English prison reformer (1818–1885)

Kezia Elizabeth Hayter (1818–1885) was a volunteer in prison reform in England. In 1841 she was matron on board the convict transport ship Rajah to Australia, where she lived for the remainder of her life. During the voyage, she was instrumental in the creation of the Rajah Quilt.

== Early life ==
Kezia Elizabeth Hayter was the daughter of Robert Holmes Hayter and Henrietta Hayter née Turner and was baptised on 29 October 1818 in Hindon, Wiltshire, England. She was the second eldest of four children. Details about Hayter's early life and upbringing are scarce; however, she does reflect in her diary on 12 August 1842 that:

What a strange position mine has been as a child. Though separated from my mother when very young I treasured her memory with idolatrous love though often my heart felt broken with what seemed to be her forgetfulness of me and I believed her to be everything that a christian ought to be - alas the bitterness this disappointment cost me God only knows.

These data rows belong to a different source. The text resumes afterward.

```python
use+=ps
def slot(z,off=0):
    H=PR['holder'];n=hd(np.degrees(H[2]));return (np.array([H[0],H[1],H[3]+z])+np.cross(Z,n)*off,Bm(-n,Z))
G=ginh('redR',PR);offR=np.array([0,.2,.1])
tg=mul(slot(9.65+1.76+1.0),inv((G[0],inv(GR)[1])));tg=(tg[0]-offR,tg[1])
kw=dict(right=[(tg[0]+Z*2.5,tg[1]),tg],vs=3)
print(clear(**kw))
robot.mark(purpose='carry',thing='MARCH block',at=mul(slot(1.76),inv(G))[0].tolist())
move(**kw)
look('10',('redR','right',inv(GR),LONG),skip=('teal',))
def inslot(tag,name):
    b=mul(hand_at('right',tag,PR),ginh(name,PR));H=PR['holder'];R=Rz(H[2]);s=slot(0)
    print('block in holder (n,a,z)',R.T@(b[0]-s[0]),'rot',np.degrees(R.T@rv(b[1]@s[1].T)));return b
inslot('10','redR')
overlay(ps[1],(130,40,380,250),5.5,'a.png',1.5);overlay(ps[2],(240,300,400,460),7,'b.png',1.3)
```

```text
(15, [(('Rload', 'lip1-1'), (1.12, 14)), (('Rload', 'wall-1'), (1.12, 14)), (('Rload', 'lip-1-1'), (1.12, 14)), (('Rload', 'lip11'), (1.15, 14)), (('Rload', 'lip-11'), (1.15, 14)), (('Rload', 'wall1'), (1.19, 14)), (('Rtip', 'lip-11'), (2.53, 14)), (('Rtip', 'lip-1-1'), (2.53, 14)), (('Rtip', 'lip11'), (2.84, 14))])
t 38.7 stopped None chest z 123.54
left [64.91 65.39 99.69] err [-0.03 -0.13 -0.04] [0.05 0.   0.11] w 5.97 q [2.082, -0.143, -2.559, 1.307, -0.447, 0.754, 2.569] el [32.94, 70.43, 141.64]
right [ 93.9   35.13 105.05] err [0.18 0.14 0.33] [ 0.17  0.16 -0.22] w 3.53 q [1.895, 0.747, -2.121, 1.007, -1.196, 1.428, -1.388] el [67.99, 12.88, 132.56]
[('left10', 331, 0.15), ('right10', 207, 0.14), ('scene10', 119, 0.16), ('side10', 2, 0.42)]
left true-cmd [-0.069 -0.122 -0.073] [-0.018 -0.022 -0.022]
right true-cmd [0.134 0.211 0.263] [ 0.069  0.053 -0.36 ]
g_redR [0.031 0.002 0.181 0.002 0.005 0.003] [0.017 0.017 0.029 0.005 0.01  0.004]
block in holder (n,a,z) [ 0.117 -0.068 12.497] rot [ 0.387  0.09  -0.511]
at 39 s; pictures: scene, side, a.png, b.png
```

Hayter was the niece of artist Charles Hayter and first cousin to Sir George Hayter and John Hayter. On 1 January 1842 she described Charles Hayter as her "...very dear Uncle" and had a close relationship with him that lasted until his death in 1835.

== The Rajah ==
By her early 20s Hayter was undertaking voluntary work at the General Penitentiary at Millbank for prison reformer Elizabeth Fry. She was selected by the British Ladies' Society for the Reformation of Female Prisoners to be matron on board the convict transport ship Rajah. She was given free passage on the understanding that she would "devote her time during the voyage to the improvement of the convicts". Due to Hayter's background and age she seemed an unlikely choice to be placed in charge of a ship-load of rough working-class convict women. She was instructed to assist Lady Jane Franklin in the formation of the Tasmanian Ladies' Society for the Reformation of Female Prisoners on her arrival in Hobart.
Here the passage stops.